The best answer to the question, why are destructors called from derivatives to the base?

Recently I attended an interview where a person asked me what the order of construction and destruction is. I explained that construction occurred from the foundation to the child and destruction from the child to the foundation.

The interviewer was fascinated by the fact that he knew if there was any particular reason for the destruction that occurred from the derivative to the base. I explained to him, but he was not convinced.

His thought was that if destroying a base class gives an exception, then as if the derived class knew that the object of the derived class was already destroyed.

He also said that a derived class contains members of a base class, so why can't we first cause the destruction of the base class?

I explained that after the destruction of the derived class, we cannot say that the object is completely destroyed.

I'm here? What is the best answer here?

+4
source share
3 answers

In C #, an object's construction follows this order:

  • Initializing Derived β†’ Base Data Elements
  • Execution of the base of constructors β†’ Derivatives.

Why?

  • Initialization follows Derived -> Base to avoid reinitializing members initialized differently in Derived from the base.
  • The line follows Base -> Derived, because the Derived constructor can rely on methods of the Base class.

Other languages ​​handle initialization differently, but the typical Base-> Derived construct.

Destruction comes from Derived -> Base.

Why?

  • Derivatives can still use the funds allocated by the base at the time of destruction.

    • If the base was first destroyed, these resources will no longer be available to Derived.
  • Each level of the hierarchy should be responsible for releasing any resources allocated by that level.

    • The database cannot release Derived Class resources that it does not know about.
    • Derivatives should also not be relevant for resources allocated by the database.
      • In a rigorous OOP, derivatives do not even need to know the details of these resources or how they are allocated or released.

To answer his specific questions:

  • Database Exception
    • Exceptions should not be thrown in destructors (in particular, in C # this can kill the garbage collector at least once)
  • Derived classes contain base class elements
    • An object has one instance of any data item. Not one per level hierarchy.
      Thus, we return to the fact that if the database frees the resources associated with the data item, it will no longer be available for use by the Derived class.

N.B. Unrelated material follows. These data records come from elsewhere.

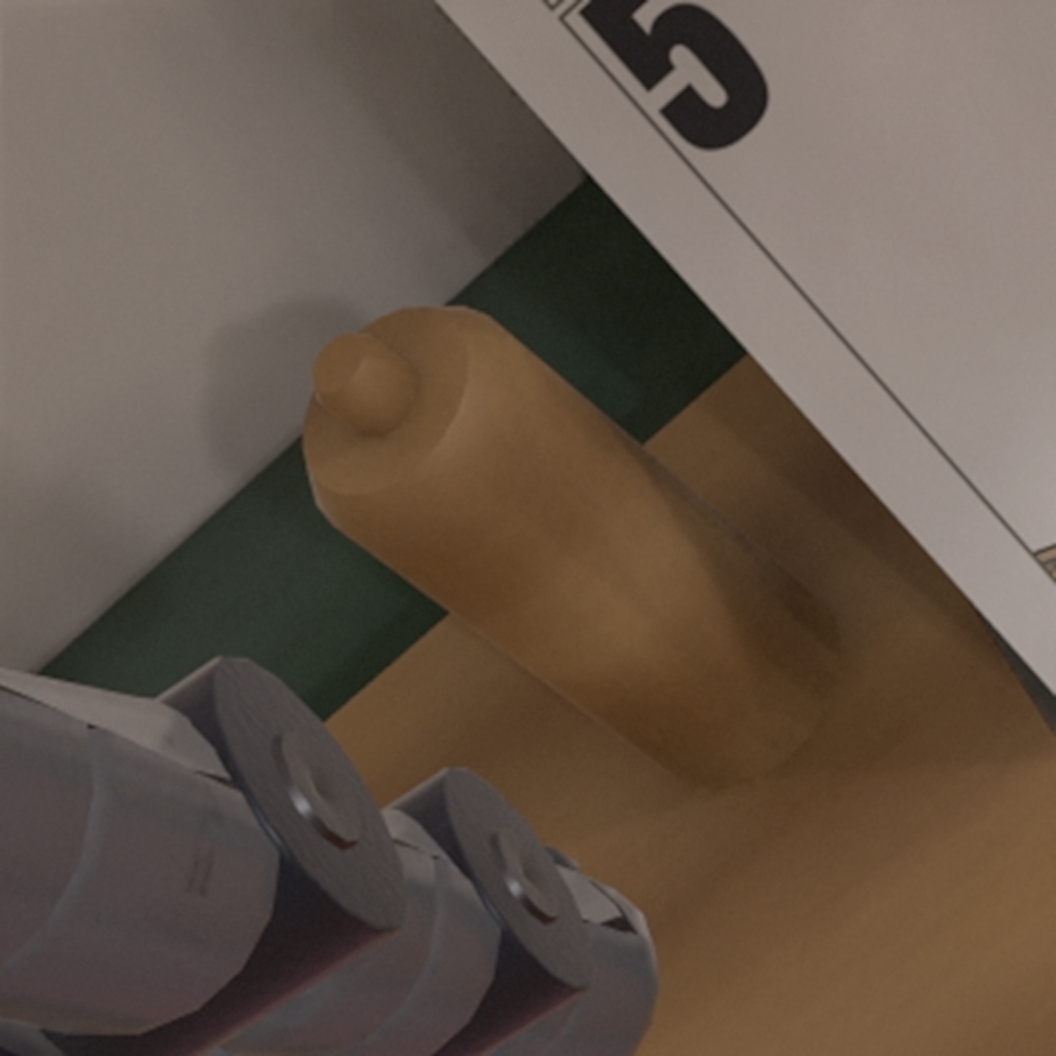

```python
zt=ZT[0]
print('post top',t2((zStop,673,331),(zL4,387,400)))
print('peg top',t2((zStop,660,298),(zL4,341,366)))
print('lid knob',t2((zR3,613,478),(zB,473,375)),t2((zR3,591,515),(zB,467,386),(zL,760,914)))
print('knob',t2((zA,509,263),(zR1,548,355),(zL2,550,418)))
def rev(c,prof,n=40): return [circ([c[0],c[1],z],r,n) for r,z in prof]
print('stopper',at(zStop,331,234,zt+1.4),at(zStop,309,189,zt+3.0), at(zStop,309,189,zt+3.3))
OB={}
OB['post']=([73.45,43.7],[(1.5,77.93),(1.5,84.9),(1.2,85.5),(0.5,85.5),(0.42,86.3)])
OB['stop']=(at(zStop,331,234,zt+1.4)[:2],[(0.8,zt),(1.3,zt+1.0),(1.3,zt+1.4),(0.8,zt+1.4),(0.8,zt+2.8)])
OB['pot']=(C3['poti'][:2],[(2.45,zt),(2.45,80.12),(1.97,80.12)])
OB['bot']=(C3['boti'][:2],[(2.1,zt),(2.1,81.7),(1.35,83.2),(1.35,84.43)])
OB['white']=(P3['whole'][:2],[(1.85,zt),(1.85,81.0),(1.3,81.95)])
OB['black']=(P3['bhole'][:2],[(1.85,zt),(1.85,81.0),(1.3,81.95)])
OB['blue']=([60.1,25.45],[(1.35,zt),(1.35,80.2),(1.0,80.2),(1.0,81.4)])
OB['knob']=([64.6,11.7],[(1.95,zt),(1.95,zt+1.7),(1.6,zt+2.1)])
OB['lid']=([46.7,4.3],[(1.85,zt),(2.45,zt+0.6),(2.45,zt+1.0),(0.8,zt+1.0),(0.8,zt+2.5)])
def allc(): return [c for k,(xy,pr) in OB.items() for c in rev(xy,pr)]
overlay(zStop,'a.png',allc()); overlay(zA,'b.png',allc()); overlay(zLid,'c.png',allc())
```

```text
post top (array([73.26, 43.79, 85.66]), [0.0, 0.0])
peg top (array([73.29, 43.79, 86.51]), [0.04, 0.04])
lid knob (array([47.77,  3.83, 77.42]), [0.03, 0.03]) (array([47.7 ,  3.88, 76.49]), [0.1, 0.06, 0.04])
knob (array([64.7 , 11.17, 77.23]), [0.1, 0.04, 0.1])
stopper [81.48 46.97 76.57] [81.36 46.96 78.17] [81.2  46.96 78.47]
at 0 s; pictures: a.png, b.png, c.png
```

To your explanation of the argumentation order. If we assume that the order of Derived-> Base is correct, this explains why you should still call the base destructor, but not why Derived comes first.
If the problems with ordering were different and the destruction was completed by Base-> Derived, we could consider the object completely destroyed after the Derived destructor was completed, since the destruction would have occurred at all levels.

+1
source

You are absolutely right. I often asked this question when interviewing experienced C ++ programmers. A derived class must be built after the base class so that the constructor of the derived class can reference the data of the base class. For the same reason, the destructor of the derived class must run before the destructor of the base class. This is very logical: we build from the inside and destroy from the outside. If the base class destructor throws an exception, it cannot be caught by the derived class destructor. Also, an exception in the constructor of the base class is not handled by the constructor of the derived class. In general, exceptions should not be thrown from destructors.

+2
source

It is important to understand that the construction of the object occurs in stages. If you have a class B derived from A, you build B by first creating A and then turning A into B. Similarly, B is destroyed by first turning it into A and then destroying A. This provides a very consistent way of thinking about creating and destruction of the object.